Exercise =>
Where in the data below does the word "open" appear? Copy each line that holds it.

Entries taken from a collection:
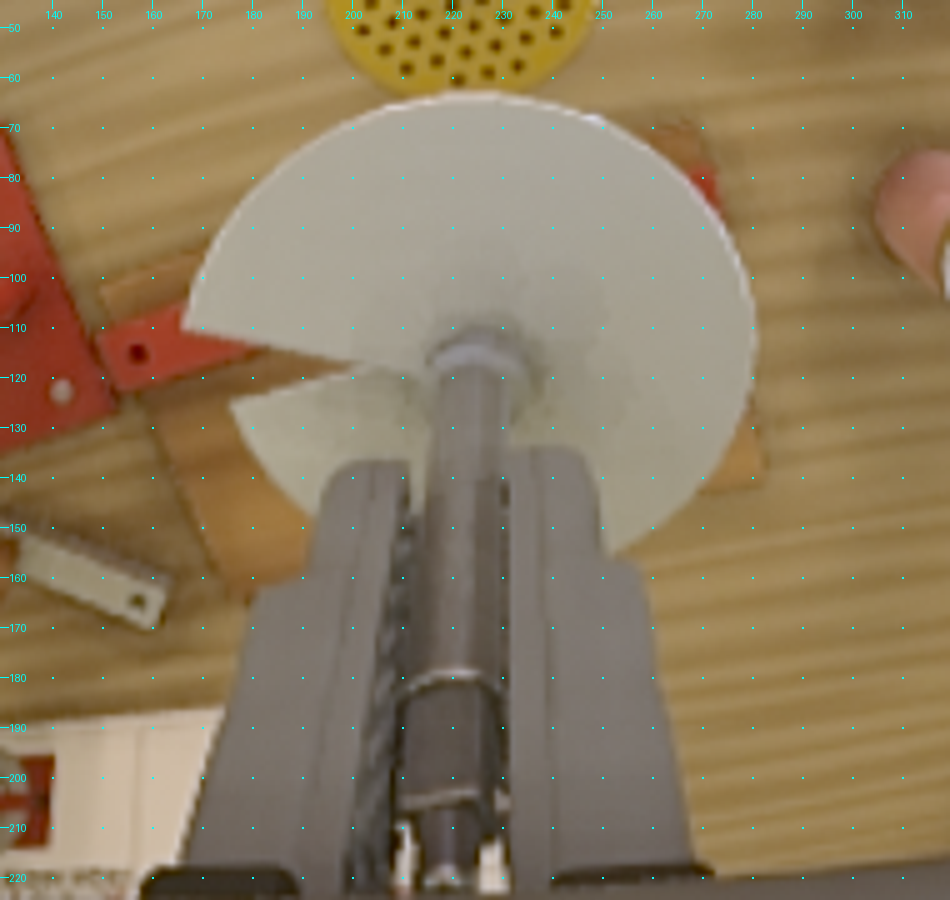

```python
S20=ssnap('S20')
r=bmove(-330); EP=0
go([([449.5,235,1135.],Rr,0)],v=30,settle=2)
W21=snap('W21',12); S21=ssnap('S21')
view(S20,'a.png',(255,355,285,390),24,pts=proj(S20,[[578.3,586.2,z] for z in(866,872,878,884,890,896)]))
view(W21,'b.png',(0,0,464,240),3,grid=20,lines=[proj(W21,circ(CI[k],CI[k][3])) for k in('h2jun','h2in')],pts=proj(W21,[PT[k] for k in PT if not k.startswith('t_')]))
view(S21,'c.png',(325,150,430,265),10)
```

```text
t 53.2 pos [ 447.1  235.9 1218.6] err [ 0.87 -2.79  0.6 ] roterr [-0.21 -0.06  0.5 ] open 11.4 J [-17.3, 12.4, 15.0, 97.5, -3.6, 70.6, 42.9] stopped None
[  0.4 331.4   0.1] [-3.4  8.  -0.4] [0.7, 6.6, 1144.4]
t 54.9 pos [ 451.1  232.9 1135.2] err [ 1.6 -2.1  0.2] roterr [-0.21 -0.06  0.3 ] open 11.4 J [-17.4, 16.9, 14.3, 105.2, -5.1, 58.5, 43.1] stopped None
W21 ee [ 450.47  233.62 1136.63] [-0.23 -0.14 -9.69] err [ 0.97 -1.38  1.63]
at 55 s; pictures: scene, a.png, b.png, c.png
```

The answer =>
t 53.2 pos [ 447.1  235.9 1218.6] err [ 0.87 -2.79  0.6 ] roterr [-0.21 -0.06  0.5 ] open 11.4 J [-17.3, 12.4, 15.0, 97.5, -3.6, 70.6, 42.9] stopped None
t 54.9 pos [ 451.1  232.9 1135.2] err [ 1.6 -2.1  0.2] roterr [-0.21 -0.06  0.3 ] open 11.4 J [-17.4, 16.9, 14.3, 105.2, -5.1, 58.5, 43.1] stopped None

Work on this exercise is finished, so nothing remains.